Todo pastor precisa de um modelo administrativo para gerir sua igreja! Para isto, recorre-se á visão equivocada de Deus como sendo um Rei, no sentido de autoridade máxima, com a oportuna presença de figuras estratégica e hierarquicamente distribuídas, como fruto de uma perspectiva humana de organização.
Deus foi chamado de Rei para que fosse formada a compreensão que o conceberia como alguém que estava no topo da cadeia da autoridade.
O resultado disso é que imaginamos o céu como um palácio e Deus assentado em seu trono (alto e sublime) acima das nuvens. É como foi formada a ideia naquele momento, a qual, acredito, Jesus tenha vindo para transformar.
Entendo que todos desejam uma organização, um sistema onde tudo possa ser administrado, a fim de que haja ordem e crescimento.
Esse conceito de ordem é uma herança grega, me parece (corrijam se eu estiver errado). Digo isto baseado na etimologia da palavra “cosmos” que foi traduzida para “mundo”, na língua portuguesa. Cosmos se refere ao ‘mundo’ como um sistema organizado e harmonioso. Alguns dicionários dizem que Pitágoras foi o primeiro a utilizar esse termo, no sentido relacionado com a beleza, sendo que a palavra ‘cosmético’ – arrumar e enfeitar com adornos – deriva de cosmos.
Ou seja, cosmos/mundo, da forma como foi incutida em nossas mentes é o sinônimo de um “belo e bem organizado sistema”.
Em contrapartida, a visão de Reino não é comum aos gregos, que tinham uma ligação maior com a democracia, exercida através de representantes do povo, num modelo político semelhante ao que se pratica hoje no Brasil.
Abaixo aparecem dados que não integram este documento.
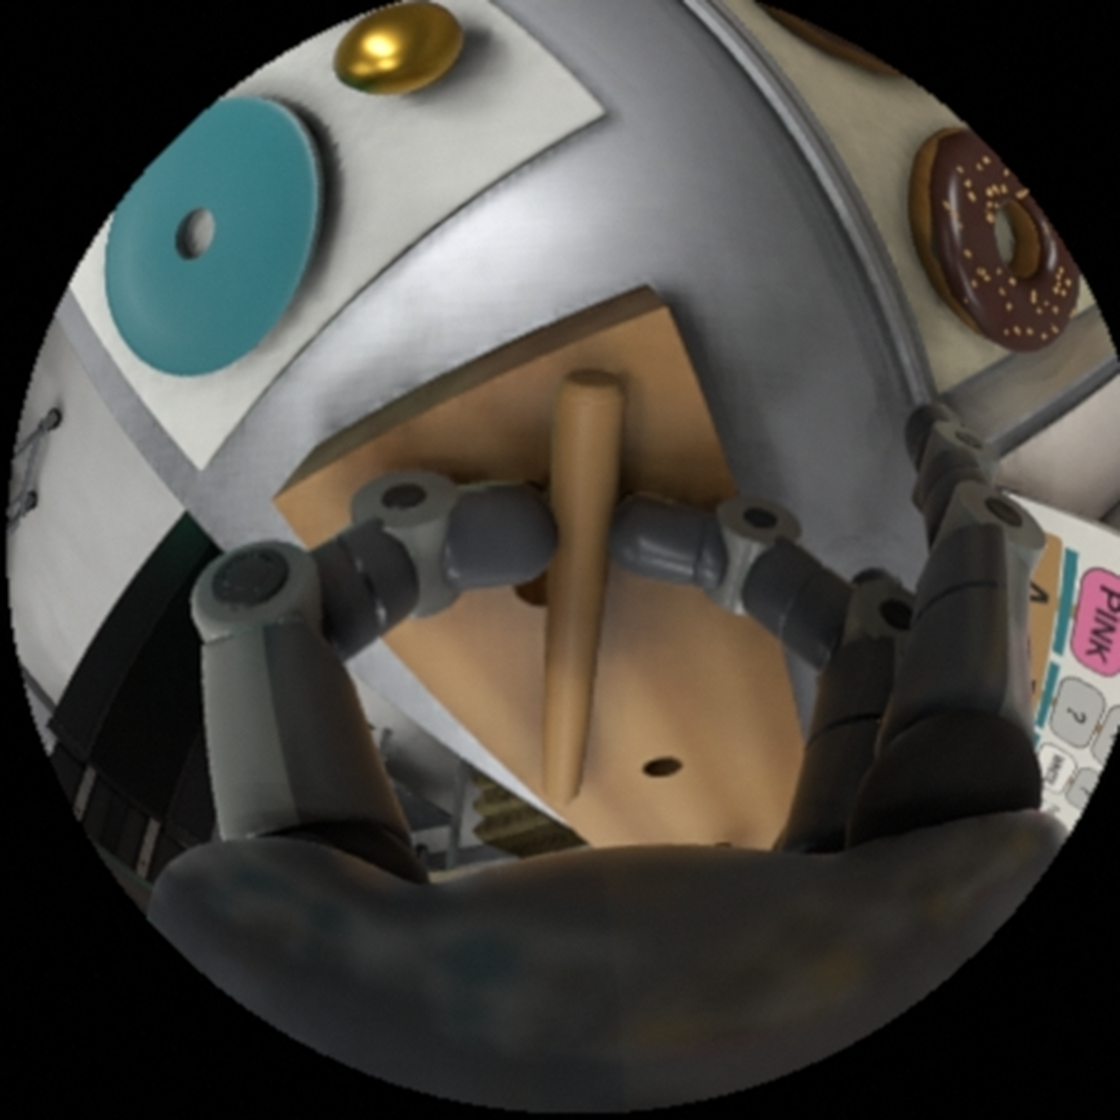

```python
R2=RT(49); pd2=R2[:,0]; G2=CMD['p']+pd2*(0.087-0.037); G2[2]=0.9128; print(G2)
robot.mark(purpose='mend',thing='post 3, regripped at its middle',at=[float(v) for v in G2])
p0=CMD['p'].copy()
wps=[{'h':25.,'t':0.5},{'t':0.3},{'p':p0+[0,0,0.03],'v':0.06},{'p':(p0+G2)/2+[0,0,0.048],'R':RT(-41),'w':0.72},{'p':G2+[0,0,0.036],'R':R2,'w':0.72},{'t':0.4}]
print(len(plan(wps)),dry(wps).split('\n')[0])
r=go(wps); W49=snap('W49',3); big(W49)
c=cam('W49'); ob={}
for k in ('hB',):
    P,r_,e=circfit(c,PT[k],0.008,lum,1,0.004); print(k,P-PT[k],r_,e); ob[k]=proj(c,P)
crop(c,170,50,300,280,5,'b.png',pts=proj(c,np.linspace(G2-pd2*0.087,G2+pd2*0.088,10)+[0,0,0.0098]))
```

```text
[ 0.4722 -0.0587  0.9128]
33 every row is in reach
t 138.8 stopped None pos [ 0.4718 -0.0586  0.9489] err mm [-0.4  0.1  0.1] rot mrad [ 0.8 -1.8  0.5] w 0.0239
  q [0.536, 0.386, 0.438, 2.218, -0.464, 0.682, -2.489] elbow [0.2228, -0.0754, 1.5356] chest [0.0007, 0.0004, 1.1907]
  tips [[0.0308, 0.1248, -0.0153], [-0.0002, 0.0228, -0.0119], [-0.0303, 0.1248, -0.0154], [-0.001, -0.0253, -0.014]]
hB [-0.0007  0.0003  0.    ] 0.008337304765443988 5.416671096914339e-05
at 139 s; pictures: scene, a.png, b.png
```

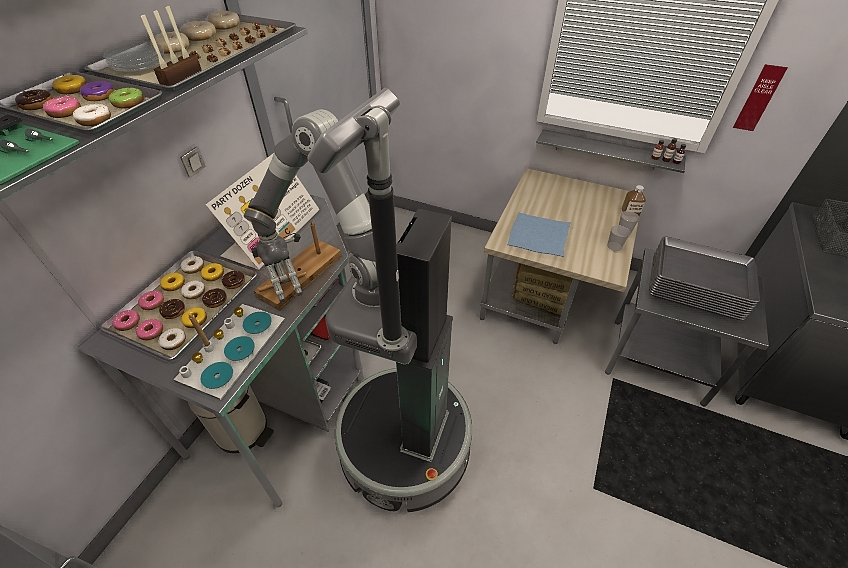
Misturando os dois conceitos, o da paixão dos gregos pela organização e a monarquia absolutista de um governo teocrático, criou-se então um blend ideológico de Reino de Deus bastante confuso e não cristão.
Em minha compreensão, o Reino de Deus está ligado a uma dimensão espiritual, a um estado de coisas holístico e não a um sistema humano. No mundo moderno, existem diversos sistemas para governar e manter a ordem de grupos e nações. Em todos eles, praticamente, existe a incidência da hierarquia!
Hierarquia, segundo o Aurélio, é a “ordem e subordinação dos poderes, categorias, patentes e dignidades: a hierarquia eclesiástica. / Qualquer classificação que tenha como base as relações entre superiores e dependentes. / Qualquer classificação por ordem: hierarquia de valores”.
Numa hierarquia há maiores e menores, há caciques e índios, chefes e subalternos, há os que mandam e os que obedecem. Profetizando, portanto, digo que a hierarquização é um crime contra a vida de Deus na Igreja. Por quê?
Porque no Reino pregado e proclamado pelo Cristo não “há grego, nem judeu, circuncisão, nem incircuncisão, bárbaro, cita, servo ou livre” (Colossenses); “nem macho, nem fêmea” (Gálatas); “não há acepção de pessoas” (Romanos) e “se fazeis acepção de pessoas, cometeis pecado” (Tiago); pois no Reino implantado por Jesus na terra, todos “tinham tudo em comum” (Atos).
Ou seja, eram todos iguais!
O maior legado cristão deixado ao sistema deste mundo é a igualdade fraternal. A igreja, a comunidade (onde todos têm tudo em comum), não estão submetidos aos sistemas deste mundo, sejam eles quais forem. Não somos comunistas, socialistas, capitalistas… não temos um regime autoritário, nem pseudo-democrático, nem possuímos um parlamento, um senado… somos irmãos, somos uma família.
É o que diz Paulo aos Efésios, somos “a família de Deus”! Jesus quando nos ensina a orar, começa sua oração chamando Deus de Pai, não de Senhor, como se fôssemos seus escravos, nem de Rei, como se fôssemos seus súditos, mas de Pai, porque somos seus filhos.
“Porque não recebestes o espírito de escravidão, para outra vez estardes em temor, mas recebestes o Espírito de adoção de filhos, pelo qual clamamos: Aba, Pai” (Romanos).
Acredito que essa utopia que ora prego é o fruto verdadeiro da revelação do Reino de Deus que deve iluminar o interior de cada filho e filha em Cristo. O contrário disso é religião, paganização da verdade, des-organização da vida original em favor de formação de clero (hierarquia).
Sei que muitos de nós têm passado por profundas crises de credibilidade acerca da comunidade e da koinonia. É fato que a igreja está em crise de identidade e precisa se reformar. Pra mim, no entanto, para que uma ampla reforma seja iniciada, o primeiro passo a ser dado é a proclamação do fim do clero e a volta à fraternidade; o fim do título e a volta ao serviço.
Sugiro o retorno á família e o fim dos impérios religiosos!